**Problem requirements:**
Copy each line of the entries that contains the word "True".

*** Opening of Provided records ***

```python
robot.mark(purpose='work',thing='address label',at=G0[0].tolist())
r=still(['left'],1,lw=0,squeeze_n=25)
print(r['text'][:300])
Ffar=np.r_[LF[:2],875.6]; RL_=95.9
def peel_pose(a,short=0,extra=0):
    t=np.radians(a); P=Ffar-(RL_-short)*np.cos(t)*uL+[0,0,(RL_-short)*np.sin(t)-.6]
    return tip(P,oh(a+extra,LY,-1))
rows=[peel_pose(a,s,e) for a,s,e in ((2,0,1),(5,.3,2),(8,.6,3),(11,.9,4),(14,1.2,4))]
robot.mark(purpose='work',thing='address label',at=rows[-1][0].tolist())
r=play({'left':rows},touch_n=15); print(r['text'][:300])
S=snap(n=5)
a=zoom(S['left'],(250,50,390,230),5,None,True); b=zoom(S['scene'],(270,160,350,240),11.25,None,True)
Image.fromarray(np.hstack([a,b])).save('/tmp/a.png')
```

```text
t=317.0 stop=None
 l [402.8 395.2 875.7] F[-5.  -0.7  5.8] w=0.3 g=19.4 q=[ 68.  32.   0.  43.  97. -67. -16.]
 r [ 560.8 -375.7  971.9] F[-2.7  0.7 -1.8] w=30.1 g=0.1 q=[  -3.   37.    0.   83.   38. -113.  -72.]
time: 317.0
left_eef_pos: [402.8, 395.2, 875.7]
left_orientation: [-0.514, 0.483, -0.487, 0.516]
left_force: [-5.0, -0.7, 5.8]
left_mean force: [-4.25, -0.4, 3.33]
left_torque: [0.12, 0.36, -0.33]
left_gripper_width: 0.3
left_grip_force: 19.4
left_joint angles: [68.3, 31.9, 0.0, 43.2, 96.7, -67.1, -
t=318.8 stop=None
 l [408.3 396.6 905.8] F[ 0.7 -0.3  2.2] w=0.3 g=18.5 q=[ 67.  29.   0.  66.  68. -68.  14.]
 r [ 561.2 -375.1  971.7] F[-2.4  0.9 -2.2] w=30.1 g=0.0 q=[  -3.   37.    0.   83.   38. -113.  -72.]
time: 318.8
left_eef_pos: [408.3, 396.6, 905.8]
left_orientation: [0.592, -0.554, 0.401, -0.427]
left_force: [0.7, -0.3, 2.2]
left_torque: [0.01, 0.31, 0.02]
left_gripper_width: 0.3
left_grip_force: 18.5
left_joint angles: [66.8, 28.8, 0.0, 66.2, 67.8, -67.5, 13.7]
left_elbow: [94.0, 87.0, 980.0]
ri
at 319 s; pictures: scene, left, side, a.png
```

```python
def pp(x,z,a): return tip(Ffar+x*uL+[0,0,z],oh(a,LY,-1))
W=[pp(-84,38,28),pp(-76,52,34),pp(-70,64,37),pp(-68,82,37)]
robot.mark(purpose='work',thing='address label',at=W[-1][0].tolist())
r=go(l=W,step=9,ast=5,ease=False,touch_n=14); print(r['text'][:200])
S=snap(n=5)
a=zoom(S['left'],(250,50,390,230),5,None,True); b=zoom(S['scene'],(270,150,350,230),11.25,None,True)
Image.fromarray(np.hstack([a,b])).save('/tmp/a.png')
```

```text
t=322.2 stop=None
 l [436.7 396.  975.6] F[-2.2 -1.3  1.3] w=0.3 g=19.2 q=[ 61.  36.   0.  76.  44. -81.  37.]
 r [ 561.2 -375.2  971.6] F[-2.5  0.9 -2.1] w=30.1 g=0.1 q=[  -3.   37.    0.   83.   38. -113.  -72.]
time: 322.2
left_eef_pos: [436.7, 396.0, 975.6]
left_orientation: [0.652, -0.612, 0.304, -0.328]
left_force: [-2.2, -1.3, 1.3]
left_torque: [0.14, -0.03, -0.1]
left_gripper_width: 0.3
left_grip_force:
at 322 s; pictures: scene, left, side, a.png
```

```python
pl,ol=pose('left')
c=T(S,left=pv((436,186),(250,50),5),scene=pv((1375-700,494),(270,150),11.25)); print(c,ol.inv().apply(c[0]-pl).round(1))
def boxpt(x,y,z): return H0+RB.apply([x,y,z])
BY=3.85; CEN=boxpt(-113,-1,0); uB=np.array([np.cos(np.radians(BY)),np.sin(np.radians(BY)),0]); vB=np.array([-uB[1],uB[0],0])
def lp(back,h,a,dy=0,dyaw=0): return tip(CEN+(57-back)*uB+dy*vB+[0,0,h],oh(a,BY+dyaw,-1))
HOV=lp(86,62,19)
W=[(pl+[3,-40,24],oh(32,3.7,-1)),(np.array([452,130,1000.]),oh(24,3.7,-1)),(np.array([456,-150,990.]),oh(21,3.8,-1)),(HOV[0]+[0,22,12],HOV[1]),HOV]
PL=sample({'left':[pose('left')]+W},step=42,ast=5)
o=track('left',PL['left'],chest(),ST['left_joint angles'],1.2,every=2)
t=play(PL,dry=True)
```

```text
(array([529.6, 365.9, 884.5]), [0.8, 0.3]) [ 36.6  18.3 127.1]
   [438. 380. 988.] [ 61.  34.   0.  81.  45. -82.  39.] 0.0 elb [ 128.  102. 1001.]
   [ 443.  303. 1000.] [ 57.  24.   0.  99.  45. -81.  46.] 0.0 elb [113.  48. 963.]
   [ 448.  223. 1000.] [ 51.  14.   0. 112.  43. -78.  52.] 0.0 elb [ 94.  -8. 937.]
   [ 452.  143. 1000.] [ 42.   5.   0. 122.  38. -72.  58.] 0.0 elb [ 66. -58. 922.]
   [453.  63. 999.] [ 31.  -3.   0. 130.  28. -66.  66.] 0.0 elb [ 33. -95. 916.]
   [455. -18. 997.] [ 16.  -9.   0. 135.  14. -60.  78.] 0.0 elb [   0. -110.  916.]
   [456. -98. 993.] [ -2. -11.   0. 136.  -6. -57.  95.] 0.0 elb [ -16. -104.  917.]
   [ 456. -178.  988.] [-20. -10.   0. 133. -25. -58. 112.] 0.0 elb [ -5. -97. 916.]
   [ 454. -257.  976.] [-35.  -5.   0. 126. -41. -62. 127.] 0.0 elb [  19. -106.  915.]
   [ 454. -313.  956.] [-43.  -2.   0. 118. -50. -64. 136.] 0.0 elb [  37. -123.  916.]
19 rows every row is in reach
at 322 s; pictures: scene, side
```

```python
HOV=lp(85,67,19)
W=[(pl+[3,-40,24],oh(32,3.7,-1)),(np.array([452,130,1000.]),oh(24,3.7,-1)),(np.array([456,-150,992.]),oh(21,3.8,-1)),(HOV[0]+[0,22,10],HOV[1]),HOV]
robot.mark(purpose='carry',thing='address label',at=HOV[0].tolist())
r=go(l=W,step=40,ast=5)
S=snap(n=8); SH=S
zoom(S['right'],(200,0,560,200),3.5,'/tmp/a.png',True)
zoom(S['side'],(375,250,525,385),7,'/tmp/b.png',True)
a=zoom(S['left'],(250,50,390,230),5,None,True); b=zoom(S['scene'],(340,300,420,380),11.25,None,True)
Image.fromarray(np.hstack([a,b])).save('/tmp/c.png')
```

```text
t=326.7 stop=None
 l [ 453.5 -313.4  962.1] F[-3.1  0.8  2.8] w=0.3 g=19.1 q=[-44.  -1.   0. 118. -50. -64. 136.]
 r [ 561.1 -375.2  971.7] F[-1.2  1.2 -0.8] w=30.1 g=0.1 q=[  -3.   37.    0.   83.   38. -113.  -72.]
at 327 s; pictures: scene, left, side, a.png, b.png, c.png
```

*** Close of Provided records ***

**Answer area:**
a=zoom(S['left'],(250,50,390,230),5,None,True); b=zoom(S['scene'],(270,160,350,240),11.25,None,True)
a=zoom(S['left'],(250,50,390,230),5,None,True); b=zoom(S['scene'],(270,150,350,230),11.25,None,True)
t=play(PL,dry=True)
zoom(S['right'],(200,0,560,200),3.5,'/tmp/a.png',True)
zoom(S['side'],(375,250,525,385),7,'/tmp/b.png',True)
a=zoom(S['left'],(250,50,390,230),5,None,True); b=zoom(S['scene'],(340,300,420,380),11.25,None,True)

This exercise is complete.